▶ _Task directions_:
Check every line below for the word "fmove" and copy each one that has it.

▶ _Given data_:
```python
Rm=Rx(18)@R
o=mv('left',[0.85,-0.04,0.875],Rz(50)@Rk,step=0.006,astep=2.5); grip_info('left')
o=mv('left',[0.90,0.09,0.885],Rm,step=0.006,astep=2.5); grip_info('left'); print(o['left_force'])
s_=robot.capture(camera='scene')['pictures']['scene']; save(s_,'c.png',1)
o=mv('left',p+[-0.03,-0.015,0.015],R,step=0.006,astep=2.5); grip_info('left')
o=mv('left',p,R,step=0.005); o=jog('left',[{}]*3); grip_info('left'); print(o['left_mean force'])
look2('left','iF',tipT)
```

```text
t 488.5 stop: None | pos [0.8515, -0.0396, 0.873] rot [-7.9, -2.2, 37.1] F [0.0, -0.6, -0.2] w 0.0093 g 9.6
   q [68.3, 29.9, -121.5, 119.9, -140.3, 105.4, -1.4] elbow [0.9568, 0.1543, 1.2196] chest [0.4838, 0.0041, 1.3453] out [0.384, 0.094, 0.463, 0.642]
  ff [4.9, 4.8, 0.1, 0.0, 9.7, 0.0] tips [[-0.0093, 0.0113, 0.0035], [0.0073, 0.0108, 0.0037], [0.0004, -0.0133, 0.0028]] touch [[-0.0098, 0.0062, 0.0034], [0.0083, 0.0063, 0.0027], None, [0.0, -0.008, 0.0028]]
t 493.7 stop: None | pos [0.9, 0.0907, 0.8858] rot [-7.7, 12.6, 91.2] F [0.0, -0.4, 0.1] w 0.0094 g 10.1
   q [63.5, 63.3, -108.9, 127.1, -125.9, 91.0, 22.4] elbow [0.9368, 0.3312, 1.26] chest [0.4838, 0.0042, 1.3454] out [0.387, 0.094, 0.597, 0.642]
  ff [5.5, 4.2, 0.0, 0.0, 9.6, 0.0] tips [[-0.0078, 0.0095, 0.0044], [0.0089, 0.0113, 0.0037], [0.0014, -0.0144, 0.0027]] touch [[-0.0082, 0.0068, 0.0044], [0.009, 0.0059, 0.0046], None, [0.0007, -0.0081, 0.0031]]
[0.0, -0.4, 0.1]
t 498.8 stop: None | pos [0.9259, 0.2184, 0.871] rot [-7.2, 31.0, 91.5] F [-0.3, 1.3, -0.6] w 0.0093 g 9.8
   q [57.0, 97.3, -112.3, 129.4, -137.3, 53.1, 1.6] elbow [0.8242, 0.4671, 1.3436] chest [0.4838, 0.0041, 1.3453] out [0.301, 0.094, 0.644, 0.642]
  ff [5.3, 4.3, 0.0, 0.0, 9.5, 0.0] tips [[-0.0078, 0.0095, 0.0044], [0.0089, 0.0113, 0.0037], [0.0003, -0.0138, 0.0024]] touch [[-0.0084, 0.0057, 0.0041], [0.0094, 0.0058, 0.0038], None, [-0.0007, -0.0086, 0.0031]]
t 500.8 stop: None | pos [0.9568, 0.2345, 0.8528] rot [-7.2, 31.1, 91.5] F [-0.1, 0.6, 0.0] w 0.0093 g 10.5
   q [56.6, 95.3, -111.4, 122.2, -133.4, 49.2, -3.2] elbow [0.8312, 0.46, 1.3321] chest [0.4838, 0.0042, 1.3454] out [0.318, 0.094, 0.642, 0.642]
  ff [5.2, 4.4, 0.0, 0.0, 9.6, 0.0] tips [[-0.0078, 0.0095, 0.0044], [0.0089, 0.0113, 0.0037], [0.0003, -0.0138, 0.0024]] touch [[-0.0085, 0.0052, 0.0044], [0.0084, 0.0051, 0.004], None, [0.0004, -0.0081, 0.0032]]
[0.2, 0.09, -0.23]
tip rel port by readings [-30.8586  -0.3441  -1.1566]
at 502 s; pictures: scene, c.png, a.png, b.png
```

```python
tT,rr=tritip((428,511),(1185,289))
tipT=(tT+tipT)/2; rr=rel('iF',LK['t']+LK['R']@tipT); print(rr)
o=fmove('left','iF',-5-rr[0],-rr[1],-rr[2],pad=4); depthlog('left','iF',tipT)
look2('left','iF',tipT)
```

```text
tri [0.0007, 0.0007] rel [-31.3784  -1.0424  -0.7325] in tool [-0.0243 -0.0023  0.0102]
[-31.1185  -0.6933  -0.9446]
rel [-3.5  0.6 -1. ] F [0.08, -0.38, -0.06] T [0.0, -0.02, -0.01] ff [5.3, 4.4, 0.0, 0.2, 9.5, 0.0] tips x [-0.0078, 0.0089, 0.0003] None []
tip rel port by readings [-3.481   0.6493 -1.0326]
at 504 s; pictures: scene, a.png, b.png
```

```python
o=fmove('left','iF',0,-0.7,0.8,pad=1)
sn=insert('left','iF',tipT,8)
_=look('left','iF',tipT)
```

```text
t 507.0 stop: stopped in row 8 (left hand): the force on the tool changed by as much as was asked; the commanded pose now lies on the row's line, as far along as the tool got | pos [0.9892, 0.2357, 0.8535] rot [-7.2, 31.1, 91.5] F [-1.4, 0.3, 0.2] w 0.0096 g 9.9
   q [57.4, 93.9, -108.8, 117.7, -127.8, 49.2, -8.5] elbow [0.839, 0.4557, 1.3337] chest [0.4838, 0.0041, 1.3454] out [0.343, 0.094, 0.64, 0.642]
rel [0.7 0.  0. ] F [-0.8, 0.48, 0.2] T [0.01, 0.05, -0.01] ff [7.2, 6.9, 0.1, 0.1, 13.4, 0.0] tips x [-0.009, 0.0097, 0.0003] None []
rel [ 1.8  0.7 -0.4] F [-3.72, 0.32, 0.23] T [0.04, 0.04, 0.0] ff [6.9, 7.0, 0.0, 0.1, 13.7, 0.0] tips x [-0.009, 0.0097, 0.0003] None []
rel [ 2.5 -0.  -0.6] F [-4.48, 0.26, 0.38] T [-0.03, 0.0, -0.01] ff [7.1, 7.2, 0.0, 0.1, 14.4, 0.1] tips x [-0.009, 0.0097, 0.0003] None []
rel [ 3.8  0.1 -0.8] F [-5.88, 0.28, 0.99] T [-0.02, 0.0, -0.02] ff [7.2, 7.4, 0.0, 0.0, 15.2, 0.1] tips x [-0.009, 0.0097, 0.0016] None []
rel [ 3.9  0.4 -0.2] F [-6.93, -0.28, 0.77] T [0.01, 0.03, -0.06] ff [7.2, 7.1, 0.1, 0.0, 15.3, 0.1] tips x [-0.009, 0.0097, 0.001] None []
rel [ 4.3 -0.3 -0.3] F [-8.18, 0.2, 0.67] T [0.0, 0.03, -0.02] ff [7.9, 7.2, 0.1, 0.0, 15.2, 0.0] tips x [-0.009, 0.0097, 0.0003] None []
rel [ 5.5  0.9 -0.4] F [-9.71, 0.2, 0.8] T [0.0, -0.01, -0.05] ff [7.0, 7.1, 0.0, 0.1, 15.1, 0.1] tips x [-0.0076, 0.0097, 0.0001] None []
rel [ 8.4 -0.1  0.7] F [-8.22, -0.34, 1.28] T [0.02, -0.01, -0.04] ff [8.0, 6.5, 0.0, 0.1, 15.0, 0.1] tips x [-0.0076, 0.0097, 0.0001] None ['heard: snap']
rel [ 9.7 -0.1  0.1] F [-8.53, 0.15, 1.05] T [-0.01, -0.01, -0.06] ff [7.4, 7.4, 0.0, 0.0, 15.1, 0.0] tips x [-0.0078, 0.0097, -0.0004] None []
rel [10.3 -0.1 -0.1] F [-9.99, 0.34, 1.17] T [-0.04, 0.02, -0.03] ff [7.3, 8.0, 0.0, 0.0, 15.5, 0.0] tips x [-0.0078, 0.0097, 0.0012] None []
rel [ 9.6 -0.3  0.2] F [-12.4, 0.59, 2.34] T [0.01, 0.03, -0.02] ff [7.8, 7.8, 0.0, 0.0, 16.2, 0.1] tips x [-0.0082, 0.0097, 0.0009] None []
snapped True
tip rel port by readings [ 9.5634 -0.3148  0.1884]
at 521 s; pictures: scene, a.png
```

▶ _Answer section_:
o=fmove('left','iF',-5-rr[0],-rr[1],-rr[2],pad=4); depthlog('left','iF',tipT)
o=fmove('left','iF',0,-0.7,0.8,pad=1)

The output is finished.